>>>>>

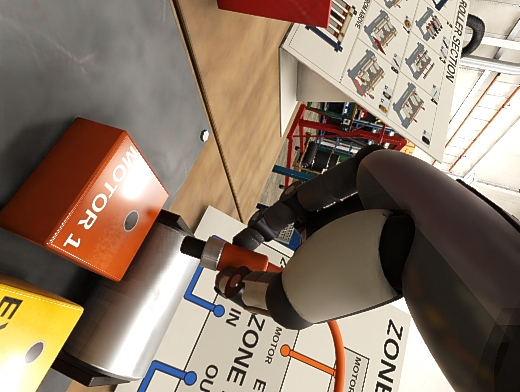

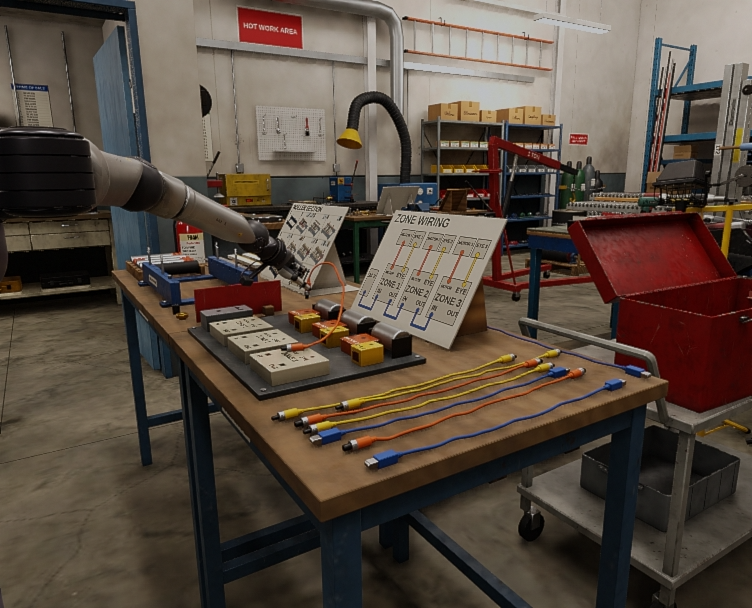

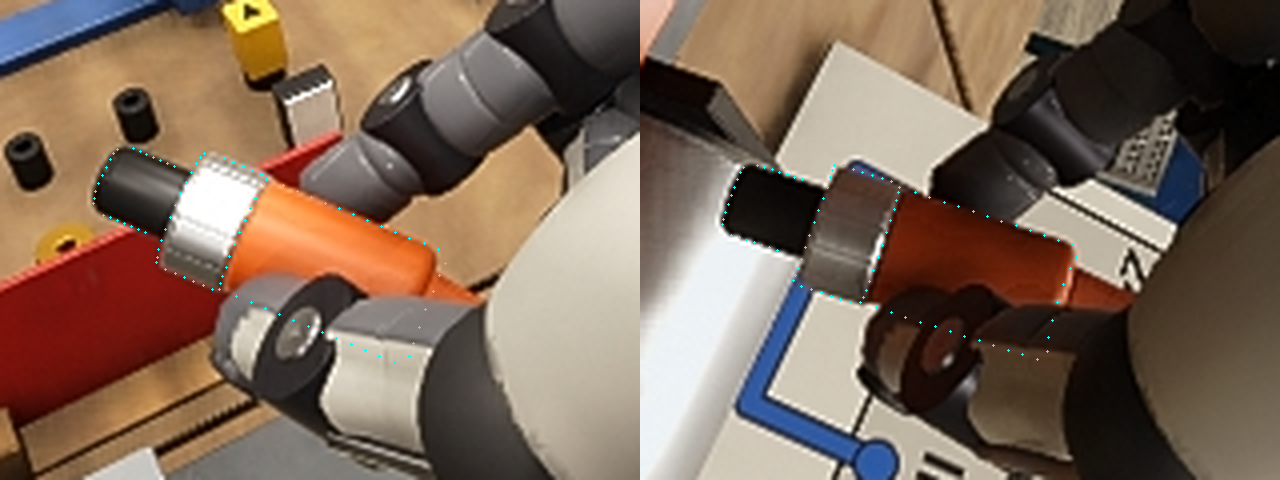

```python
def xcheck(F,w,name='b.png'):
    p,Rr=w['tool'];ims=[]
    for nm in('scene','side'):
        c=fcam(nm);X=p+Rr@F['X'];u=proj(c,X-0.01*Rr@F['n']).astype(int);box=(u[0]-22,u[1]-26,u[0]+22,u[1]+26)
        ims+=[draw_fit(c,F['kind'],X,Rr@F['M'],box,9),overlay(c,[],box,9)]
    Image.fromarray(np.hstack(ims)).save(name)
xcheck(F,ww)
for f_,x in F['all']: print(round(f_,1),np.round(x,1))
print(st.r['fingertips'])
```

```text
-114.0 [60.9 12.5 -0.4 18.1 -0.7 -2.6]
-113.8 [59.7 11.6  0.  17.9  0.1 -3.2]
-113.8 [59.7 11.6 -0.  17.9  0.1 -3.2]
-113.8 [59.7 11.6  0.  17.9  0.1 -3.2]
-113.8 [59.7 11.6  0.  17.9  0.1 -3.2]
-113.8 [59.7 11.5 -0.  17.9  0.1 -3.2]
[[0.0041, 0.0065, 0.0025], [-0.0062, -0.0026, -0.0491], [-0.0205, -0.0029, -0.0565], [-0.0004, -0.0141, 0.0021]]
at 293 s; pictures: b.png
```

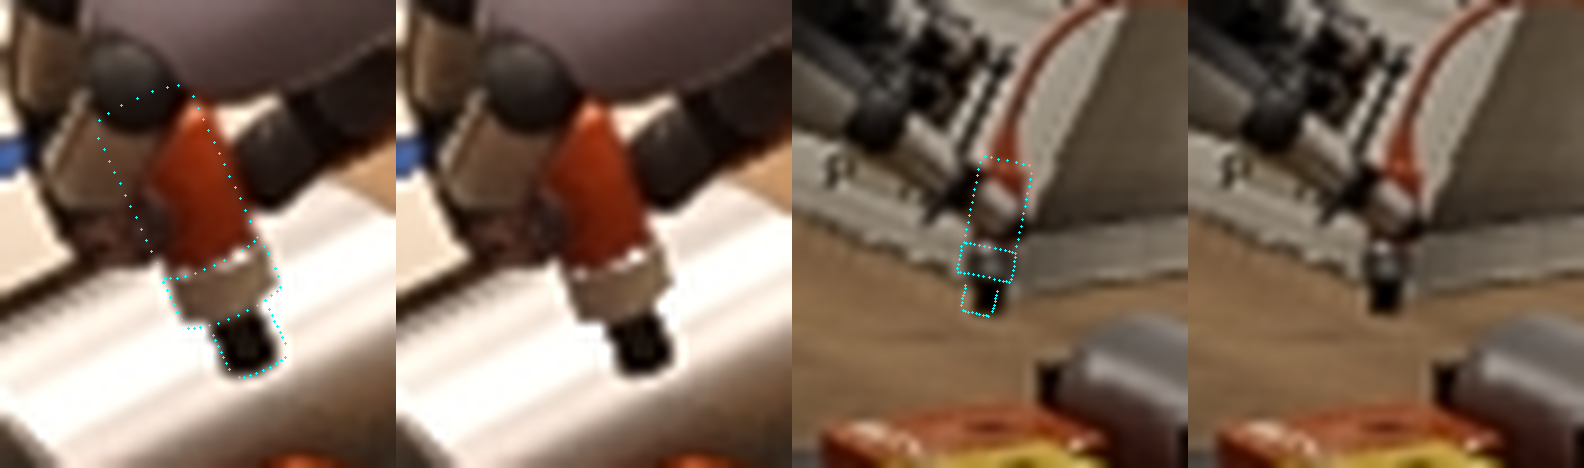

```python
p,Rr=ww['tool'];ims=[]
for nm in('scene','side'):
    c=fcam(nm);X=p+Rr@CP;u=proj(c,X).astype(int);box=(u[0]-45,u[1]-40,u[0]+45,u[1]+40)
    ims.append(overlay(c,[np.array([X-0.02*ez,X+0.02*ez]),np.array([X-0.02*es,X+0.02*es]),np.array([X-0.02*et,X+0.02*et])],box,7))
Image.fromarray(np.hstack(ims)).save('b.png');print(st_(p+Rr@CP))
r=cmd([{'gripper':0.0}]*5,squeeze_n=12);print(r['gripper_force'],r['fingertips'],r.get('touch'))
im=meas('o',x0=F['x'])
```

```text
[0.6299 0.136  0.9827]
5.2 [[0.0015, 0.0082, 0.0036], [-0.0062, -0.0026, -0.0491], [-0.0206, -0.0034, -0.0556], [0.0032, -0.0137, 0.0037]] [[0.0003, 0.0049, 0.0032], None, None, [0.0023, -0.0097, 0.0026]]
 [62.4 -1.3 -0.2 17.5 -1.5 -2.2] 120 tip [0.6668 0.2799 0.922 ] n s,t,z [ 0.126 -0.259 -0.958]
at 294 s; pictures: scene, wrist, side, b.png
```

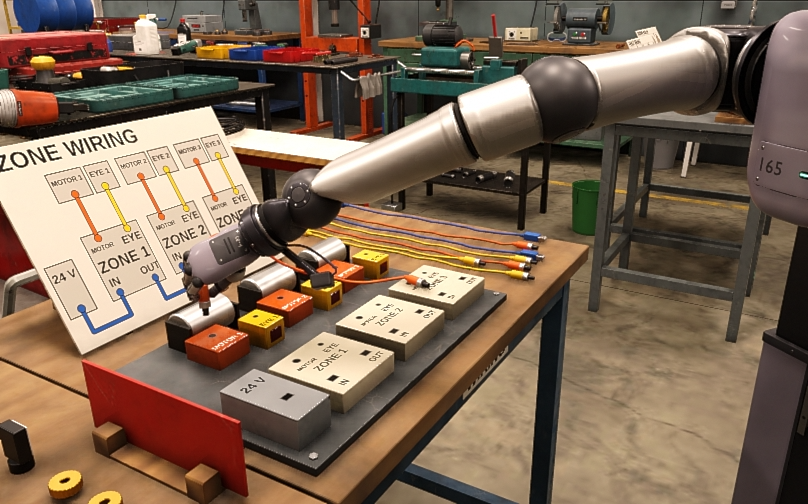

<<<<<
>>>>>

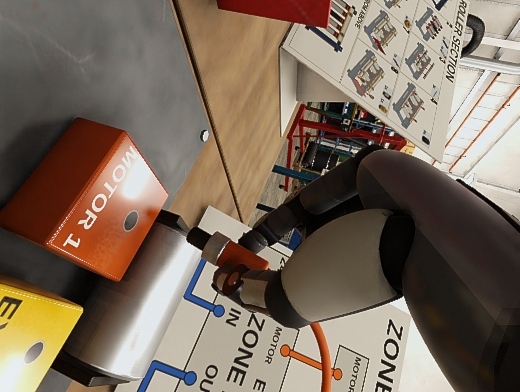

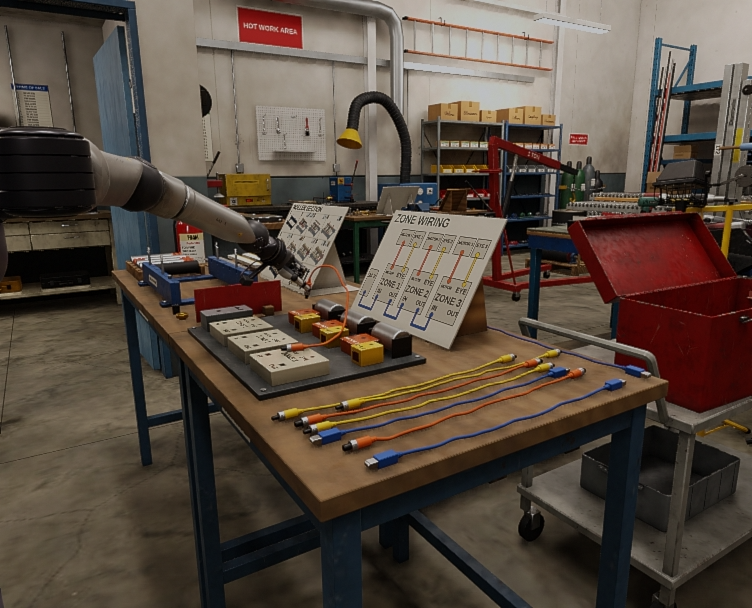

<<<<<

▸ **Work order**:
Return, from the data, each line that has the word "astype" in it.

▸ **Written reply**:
        c=fcam(nm);X=p+Rr@F['X'];u=proj(c,X-0.01*Rr@F['n']).astype(int);box=(u[0]-22,u[1]-26,u[0]+22,u[1]+26)
    c=fcam(nm);X=p+Rr@CP;u=proj(c,X).astype(int);box=(u[0]-45,u[1]-40,u[0]+45,u[1]+40)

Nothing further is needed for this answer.